Depuis plusieurs semaines, le ciment devient une denrée rare en Guinée. De nombreux chantiers privés sont arrêtés. Et les prix s’envolent. À Conakry, un sac de ciment de qualité 42, qui coûtait 80 000 GNF, s’échange désormais à 100 000 GNF -quand on en trouve. Pourquoi cette flambée soudaine ? Quelles sont les causes profondes de cette pénurie ? Enquête.
Il faut tout de suite rappeler : La Guinée dispose de six sociétés de production de ciment et de sept usines, avec une capacité de production annuelle estimée à 3,6 millions de tonnes. Un bond spectaculaire si l’on compare aux 2,2 millions de tonnes produites il y a à peine quatre ans. Soit une augmentation de près de 60 % de la demande.
Un producteur explique cette hausse par la multiplication des chantiers, notamment dans les secteurs minier, énergétique et infrastructurel. ‘‘On parle beaucoup de Simandou, mais ce n’est pas le seul projet consommateur de ciment. D’autres compagnies minières sont également très actives. Le port autonome de Conakry est en extension avec la construction de nouveaux quais, et le projet hydroélectrique d’Amaria, longtemps à l’arrêt, a redémarré. Tous ces chantiers exigent d’énormes quantités de ciment’’, confie-t-il.
Une politique publique modifiée et une tension sur la matière première
Du côté des infrastructures routières, l’État a modifié sa stratégie. ‘‘Le béton hydraulique est désormais privilégié au goudron pour faire de nombreuses voiries, en raison de la forte pluviométrie en Guinée’’, explique une source au ministère des Infrastructures et des Travaux publics. Résultat : une pression accrue sur l’offre.
Ce n’est pas que ça. Deux usines ont été à l’arrêt récemment, faute de clinker, la principale matière première dans la fabrication du ciment. Selon nos sources, une pénurie mondiale serait en cours. L’Algérie, l’un des plus gros fournisseurs, privilégierait actuellement ses clients du Moyen-Orient, délaissant le marché ouest-africain.

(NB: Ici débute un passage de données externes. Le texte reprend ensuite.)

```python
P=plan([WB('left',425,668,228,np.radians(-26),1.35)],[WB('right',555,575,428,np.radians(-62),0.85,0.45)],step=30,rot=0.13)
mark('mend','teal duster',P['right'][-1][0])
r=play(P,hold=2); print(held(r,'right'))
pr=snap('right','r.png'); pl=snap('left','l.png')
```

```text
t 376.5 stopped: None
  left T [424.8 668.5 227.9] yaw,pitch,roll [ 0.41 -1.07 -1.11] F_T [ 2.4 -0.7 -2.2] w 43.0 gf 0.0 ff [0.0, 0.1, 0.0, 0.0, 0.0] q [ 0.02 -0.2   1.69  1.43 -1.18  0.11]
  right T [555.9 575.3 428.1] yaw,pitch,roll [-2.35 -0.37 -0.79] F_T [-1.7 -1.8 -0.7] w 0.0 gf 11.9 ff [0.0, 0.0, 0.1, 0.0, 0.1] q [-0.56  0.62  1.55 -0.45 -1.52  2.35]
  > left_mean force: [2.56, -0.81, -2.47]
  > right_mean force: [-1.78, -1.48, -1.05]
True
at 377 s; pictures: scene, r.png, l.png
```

Un goulot d’étranglement logistique
Même quand le ciment est produit, le transport devient un casse-tête. C’est donc l’autre problème. Exemple : Une société minière installée dans la région de Boké a passé commande pour 20 camions de ciment il y a deux semaines. À ce jour, seuls deux camions ont pu être mobilisés -et à un tarif trois fois supérieur à la normale. Pourquoi ce blocage ? ‘‘Les transporteurs préfèrent envoyer leurs camions vers les chantiers du Simandou, bien mieux rémunérés’’, explique une experte en logistique. À titre d’illustration, un camion gagne 1 million GNF par tonne transportée à Simandou, contre 3,5 millions GNF pour acheminer un chargement complet de Kagbelen à Conakry -une hausse significative par rapport aux 2,1 millions GNF, d’il y a quelques mois.
Et si on produisait du clinker localement ?

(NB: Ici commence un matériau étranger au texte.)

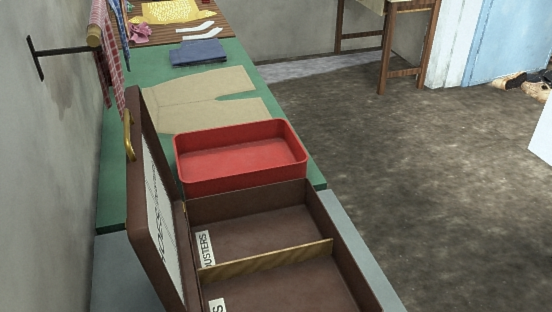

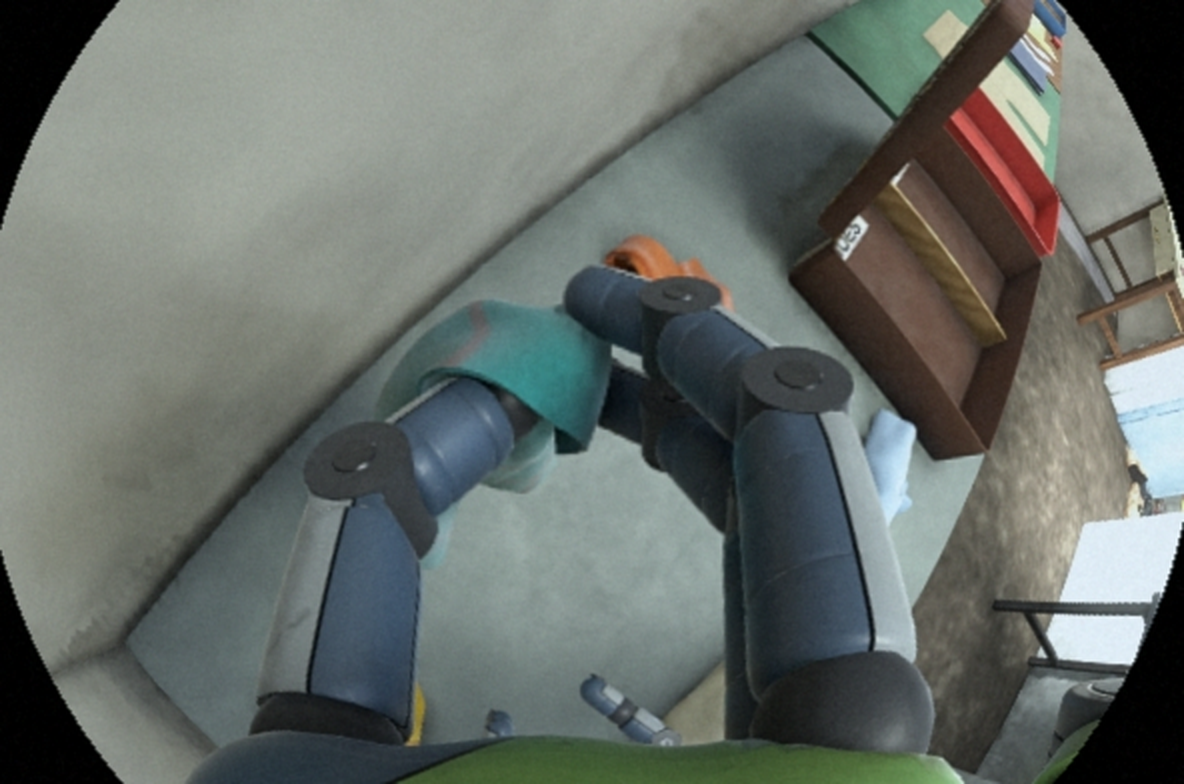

Certains professionnels suggèrent de relancer la production locale de clinker. ‘‘Lors de la création de SOPROCIMENT, devenue Ciment de Guinée, un projet d’exploitation des gisements de clinker de Mali (Moyenne Guinée) avait été envisagé. Une cité avait même été construite à Lébékérén. Mais les infrastructures de transport faisaient défaut’’, se souvient un producteur qui appelle à des investissements dans cette région pour valoriser la ressource locale.

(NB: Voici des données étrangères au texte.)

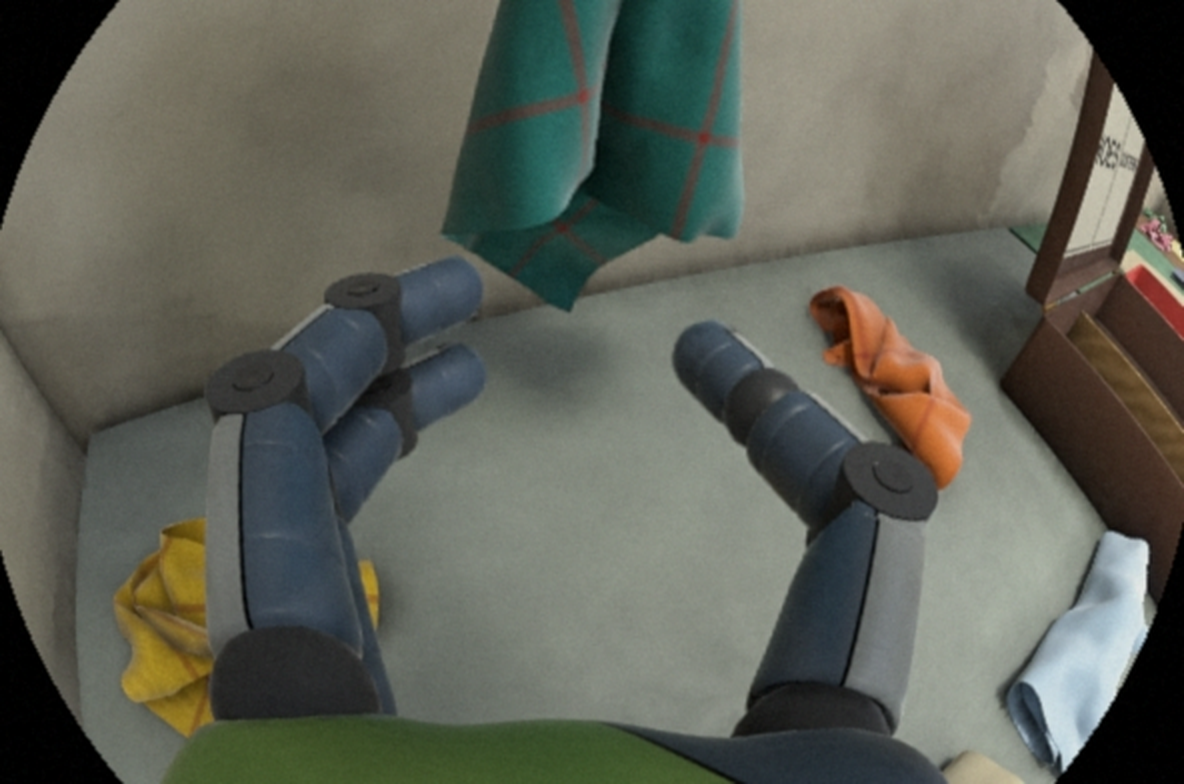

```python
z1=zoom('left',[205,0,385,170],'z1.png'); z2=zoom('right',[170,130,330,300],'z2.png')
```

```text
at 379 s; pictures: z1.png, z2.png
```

Quid de la reprise ? Selon nos informations, près de 90 % de la production nationale a repris, et l’on espère atteindre 100 % dès la semaine prochaine. Mais le retard accumulé est tel que l’offre peine à combler la demande. ‘‘Il faudra du temps pour absorber la demande en attente. Le marché ne se stabilisera pas avant plusieurs mois’’, estime un spécialiste du marketing.
Les plus optimistes évoquent un retour à la normale d’ici six mois. En attendant, les consommateurs doivent composer avec la rareté… et les prix en hausse.